Patients diagnosed with locally advanced very low rectal cancer were chosen to participate in a comprehensive neoadjuvant therapy (TNT) protocol. This treatment regimen consisted of preoperative fractionated radiotherapy (5×7Gy) combined with 6 cycles of CAPOX chemotherapy and enverolimab. For patients who achieved clinical complete response (cCR) or near-clinical complete response (ncCR) after undergoing TNT, an organ-preserving strategy involving local full-thickness resection was implemented.

Detailed Description

Locally advanced very low rectal cancer poses significant challenges in rectal cancer treatment. Presently, the prevailing approach in clinical practice involves neoadjuvant chemoradiotherapy in conjunction with total mesorectal excision (TME). Historically, abdominoperineal resection (APR) has been the conventional surgical procedure for managing locally advanced very low rectal cancer. However, the long-term presence of a colostomy following an abdominoperineal resection (APR) significantly impacts the quality of life for patients. Additionally, studies have revealed that 11.8-22% of rectal cancer patients who underwent APR after neoadjuvant chemoradiotherapy (nCRT) achieved a pathological complete response (pCR). Conversely, 11-52% of patients with pCR after nCRT for rectal cancer ultimately underwent APR surgery. Intersphincter resection (ISR) offers a highly beneficial surgical approach that preserves the anal sphincter, particularly for individuals with locally advanced very low rectal cancer. The patient's postoperative quality of life was significantly affected by severe low anterior resection syndrome (LARS), sexual dysfunction, and voiding dysfunction.

This study represents an exploratory phase II clinical trial in which patients diagnosed with locally advanced very low rectal cancer were chosen to undergo a total neoadjuvant therapy (TNT) regimen. This regimen consisted of preoperative fractionated radiotherapy (5×7Gy) combined with 6 cycles of CAPOX chemotherapy and enverolimab.

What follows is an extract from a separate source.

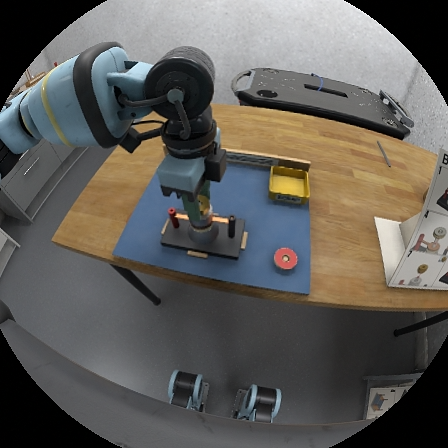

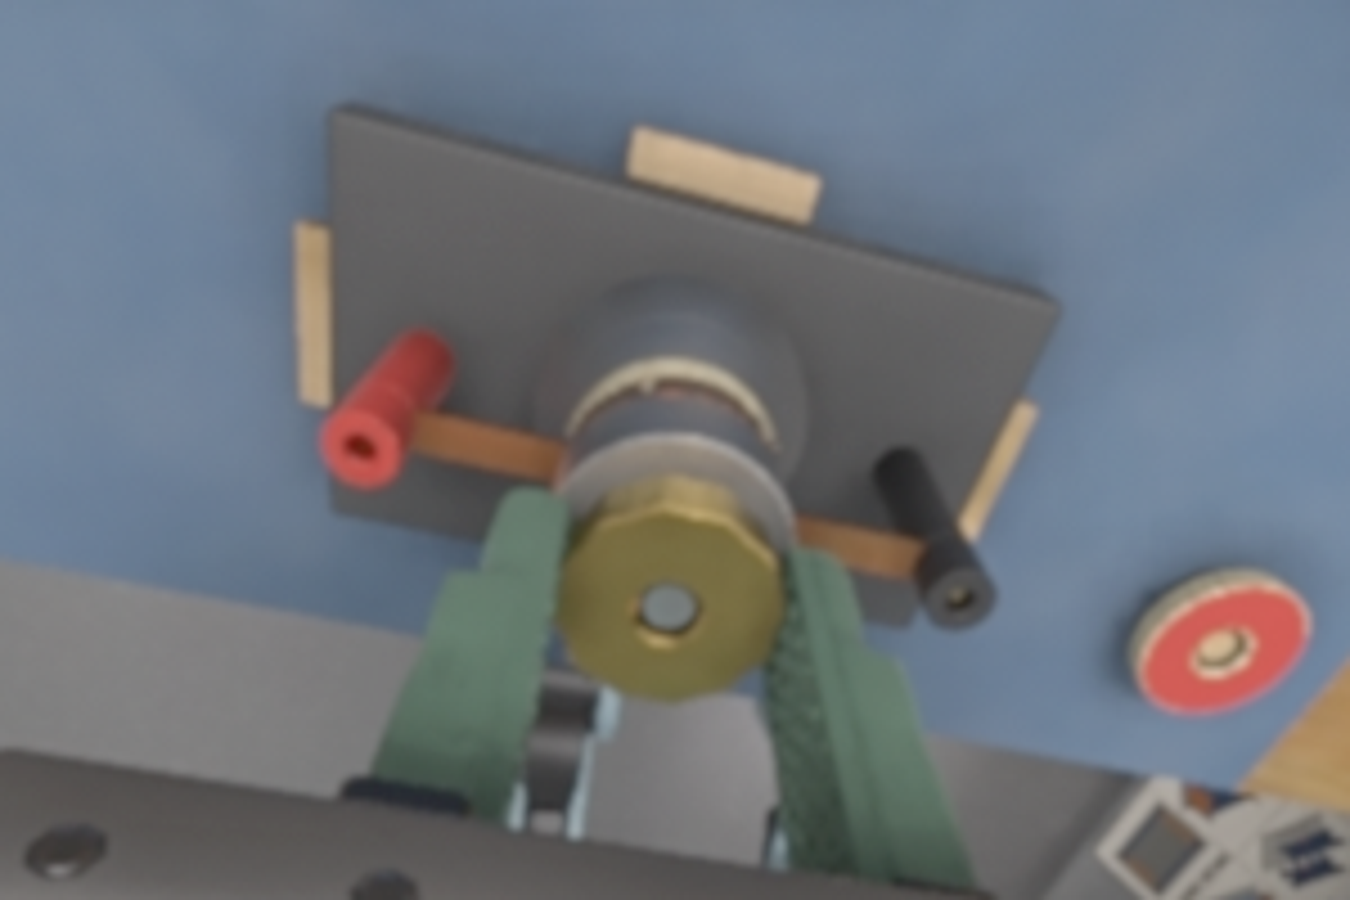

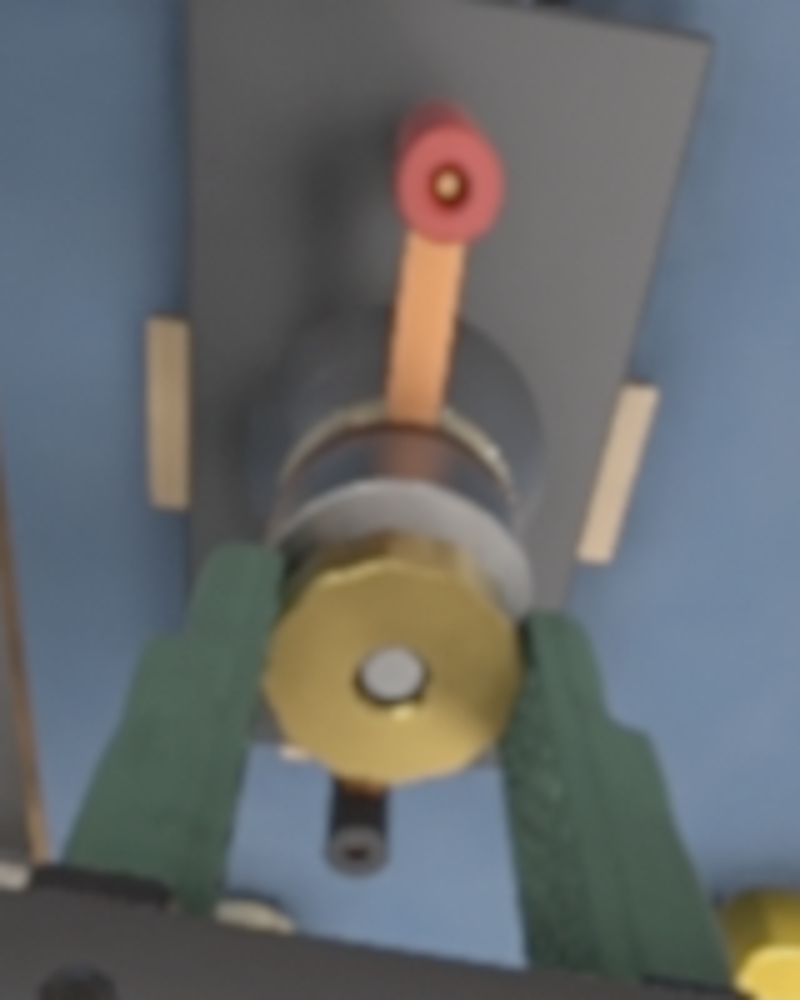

For patients who achieved clinical complete response (cCR) or near-clinical complete response (ncCR) after undergoing TNT, an organ-preserving strategy involving local full-thickness resection was implemented. Patients who achieve non-clinical complete response are subjected to traditional TME surgery.

This study aims to investigate the effectiveness and safety of organ preservation using the local resection approach in patients with locally advanced very low rectal cancer. By implementing this approach, the study aims to improve the quality of life for patients who achieve pathological complete response (pCR), thereby avoiding the need for conventional abdominoperineal resection (APR) and intersphincteric resection (ISR) procedures. Additionally, this study aims to address the issue of local regrowth associated with the "watch & wait" strategy and propose a novel treatment strategy for rectal-sparing surgery in patients with locally advanced very low rectal cancer.

Conditions

Rectal Cancer

Study Design

• Allocation Method: NA
• Intervention Model: SINGLE_GROUP
• Primary Study Purpose: TREATMENT
• Blinding Strategy: NONE

Study Groups

split-course hypofraction radiotherapy plus CAPOX and Envafolimab followed by local excision

Patients diagnosed with locally advanced very low rectal cancer were chosen to undergo a total neoadjuvant therapy (TNT) regimen. This regimen consisted of preoperative fractionated radiotherapy (5×7Gy) combined with 6 cycles of CAPOX chemotherapy and enverolimab.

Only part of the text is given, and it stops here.